$\lambda(n)$= $\sum_{d^2|n}$ $\mu(n/d)^2$
and $\mu^2(n)$= $\sum_{d^2|n}$ $\mu(d)$
Having a little bit of trouble here.Can I use the fact that $\sum_{d|n}\lambda(n)$ is a characteristic function for squares by $\lambda*1$.?
Edit: For the second part can I say that $\lambda^{-1}$= $\mu{^2}$ because $\mu$ is multiplicative.. and just bring in the first part then and invert the sum- if that's allowed?
I assume the first one should be $\lambda(n)=\sum_{d^2\mid n}\mu(n/d)$, since otherwise it is not true.
You can't directly apply convolution identities here because the sums $\sum_{d^2\mid n}\mu(n/d)$ and $\sum_{d^2\mid n}\mu(d)$ do not run over all divisors of $n$.

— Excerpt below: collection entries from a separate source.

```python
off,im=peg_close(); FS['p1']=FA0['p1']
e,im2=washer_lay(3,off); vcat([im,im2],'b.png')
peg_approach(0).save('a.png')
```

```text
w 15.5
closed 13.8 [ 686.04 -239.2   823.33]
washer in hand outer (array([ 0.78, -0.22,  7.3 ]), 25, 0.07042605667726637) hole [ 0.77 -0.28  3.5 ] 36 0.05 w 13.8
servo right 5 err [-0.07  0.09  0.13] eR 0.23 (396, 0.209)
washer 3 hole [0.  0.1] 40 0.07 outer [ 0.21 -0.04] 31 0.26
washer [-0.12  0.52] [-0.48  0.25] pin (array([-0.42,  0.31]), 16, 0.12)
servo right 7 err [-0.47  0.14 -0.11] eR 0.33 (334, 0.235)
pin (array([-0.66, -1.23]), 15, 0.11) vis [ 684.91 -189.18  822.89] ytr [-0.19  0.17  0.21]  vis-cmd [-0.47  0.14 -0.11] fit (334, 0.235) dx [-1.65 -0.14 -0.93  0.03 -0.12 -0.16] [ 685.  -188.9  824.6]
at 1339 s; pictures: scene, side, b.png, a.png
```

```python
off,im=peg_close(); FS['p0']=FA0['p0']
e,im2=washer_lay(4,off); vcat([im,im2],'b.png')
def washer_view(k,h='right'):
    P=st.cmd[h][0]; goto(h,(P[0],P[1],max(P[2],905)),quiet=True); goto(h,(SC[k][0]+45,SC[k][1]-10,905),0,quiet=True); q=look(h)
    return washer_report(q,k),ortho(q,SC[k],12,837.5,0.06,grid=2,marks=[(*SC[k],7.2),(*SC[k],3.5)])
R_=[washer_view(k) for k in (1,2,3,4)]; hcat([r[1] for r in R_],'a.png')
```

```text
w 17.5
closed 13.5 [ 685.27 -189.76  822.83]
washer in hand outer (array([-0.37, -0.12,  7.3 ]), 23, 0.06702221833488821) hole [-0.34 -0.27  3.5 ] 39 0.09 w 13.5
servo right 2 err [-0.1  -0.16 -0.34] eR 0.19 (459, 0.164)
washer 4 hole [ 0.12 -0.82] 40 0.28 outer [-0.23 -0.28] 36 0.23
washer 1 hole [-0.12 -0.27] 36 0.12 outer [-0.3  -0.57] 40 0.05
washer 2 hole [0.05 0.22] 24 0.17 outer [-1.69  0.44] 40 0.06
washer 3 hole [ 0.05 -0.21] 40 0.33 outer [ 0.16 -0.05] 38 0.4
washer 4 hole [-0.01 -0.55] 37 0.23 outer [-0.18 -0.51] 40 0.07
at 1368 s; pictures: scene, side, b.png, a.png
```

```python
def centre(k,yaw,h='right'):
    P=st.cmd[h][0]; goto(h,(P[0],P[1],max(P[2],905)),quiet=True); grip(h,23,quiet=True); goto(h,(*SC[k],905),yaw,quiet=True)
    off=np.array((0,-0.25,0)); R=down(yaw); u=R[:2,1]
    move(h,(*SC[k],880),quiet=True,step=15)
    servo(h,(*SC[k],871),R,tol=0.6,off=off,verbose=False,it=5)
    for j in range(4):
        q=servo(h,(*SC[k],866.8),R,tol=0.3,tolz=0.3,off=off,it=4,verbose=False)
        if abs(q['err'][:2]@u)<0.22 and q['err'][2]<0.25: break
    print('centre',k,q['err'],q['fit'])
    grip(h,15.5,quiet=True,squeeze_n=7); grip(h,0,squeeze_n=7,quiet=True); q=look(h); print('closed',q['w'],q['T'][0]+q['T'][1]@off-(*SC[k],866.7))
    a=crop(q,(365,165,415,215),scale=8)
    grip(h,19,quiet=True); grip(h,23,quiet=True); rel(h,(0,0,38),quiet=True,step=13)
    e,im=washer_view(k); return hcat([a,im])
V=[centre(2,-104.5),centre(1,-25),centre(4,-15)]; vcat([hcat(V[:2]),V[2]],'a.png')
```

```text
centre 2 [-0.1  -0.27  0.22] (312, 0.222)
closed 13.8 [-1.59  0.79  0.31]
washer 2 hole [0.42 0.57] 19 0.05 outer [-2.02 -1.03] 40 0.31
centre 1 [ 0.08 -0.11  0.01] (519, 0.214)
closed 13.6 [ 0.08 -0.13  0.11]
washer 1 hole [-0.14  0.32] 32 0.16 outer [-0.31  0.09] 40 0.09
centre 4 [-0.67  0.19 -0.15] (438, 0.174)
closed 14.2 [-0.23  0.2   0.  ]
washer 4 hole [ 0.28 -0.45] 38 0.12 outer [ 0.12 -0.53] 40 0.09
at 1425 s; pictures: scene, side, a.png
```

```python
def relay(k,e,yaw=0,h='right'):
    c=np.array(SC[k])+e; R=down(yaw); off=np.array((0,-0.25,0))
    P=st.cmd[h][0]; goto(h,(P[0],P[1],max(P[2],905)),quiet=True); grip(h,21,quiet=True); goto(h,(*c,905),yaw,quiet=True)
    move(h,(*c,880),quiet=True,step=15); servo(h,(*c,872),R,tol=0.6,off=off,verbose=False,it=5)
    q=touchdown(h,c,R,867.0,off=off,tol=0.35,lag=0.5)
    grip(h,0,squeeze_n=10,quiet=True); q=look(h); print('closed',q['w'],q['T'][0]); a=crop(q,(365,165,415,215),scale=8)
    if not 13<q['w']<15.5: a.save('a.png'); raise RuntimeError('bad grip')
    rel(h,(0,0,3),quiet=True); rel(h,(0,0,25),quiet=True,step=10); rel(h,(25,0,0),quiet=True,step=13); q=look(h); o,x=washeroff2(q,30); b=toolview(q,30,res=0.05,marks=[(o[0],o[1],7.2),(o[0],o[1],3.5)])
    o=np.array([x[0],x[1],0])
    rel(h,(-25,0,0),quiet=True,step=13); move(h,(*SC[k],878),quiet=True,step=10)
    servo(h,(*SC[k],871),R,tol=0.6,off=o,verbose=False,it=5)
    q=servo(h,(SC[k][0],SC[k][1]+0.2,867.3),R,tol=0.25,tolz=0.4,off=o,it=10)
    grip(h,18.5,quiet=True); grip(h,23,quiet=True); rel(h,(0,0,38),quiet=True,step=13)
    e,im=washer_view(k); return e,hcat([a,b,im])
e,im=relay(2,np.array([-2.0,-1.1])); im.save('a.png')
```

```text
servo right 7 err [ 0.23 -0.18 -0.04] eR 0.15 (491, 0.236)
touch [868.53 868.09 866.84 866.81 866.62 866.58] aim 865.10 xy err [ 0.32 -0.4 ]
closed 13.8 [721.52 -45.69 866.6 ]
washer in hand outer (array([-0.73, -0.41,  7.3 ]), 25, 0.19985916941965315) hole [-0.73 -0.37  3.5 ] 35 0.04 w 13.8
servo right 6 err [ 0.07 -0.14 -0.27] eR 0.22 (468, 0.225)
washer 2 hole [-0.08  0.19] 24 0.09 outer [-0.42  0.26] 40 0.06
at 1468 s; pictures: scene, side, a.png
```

Nonetheless we can prove the following: if $f$ and $g$ are multiplicative, then so is $$n\mapsto\sum_{d^2\mid n}f(n/d)g(d).$$ The proof is almost the same as how one would do it for Dirichlet convolution. The key argument is that if $\gcd(m,n)=1$, then $$d^2\mid mn \iff d=ef \text{ with }\gcd(e,f)=1\text{ and }e^2\mid m, f^2\mid n.$$ (Try to convince yourself that the multiplicativity of $\sum_{d^2\mid n}f(n/d)g(d)$ follows from this observation.)
Using the result above it suffices to show that $$\lambda(n)=\sum_{d^2\mid n}\mu(n/d)\quad\text{and}\quad\mu^2(n)=\sum_{d^2\mid n}\mu(d)$$ when $n$ is a prime power.
$\lambda(n)=\sum_{d^2\mid n}\mu(n/d)$: Clearly, since when $n=p^k$ the only non-vanishing term in the RHS is $\mu(n/p^{\lfloor k/2\rfloor})=(-1)^k=\lambda(p^k)$.
$\mu^2(n)=\sum_{d^2\mid n}\mu(d)$: This is obvious for $n=1$ and for $n$ prime. If $n=p^k$, $k\geqslant2$ we have $\sum_{d^2\mid n}\mu(d)=\mu(1)+\mu(p)+0+0+\cdots=0$, as desired.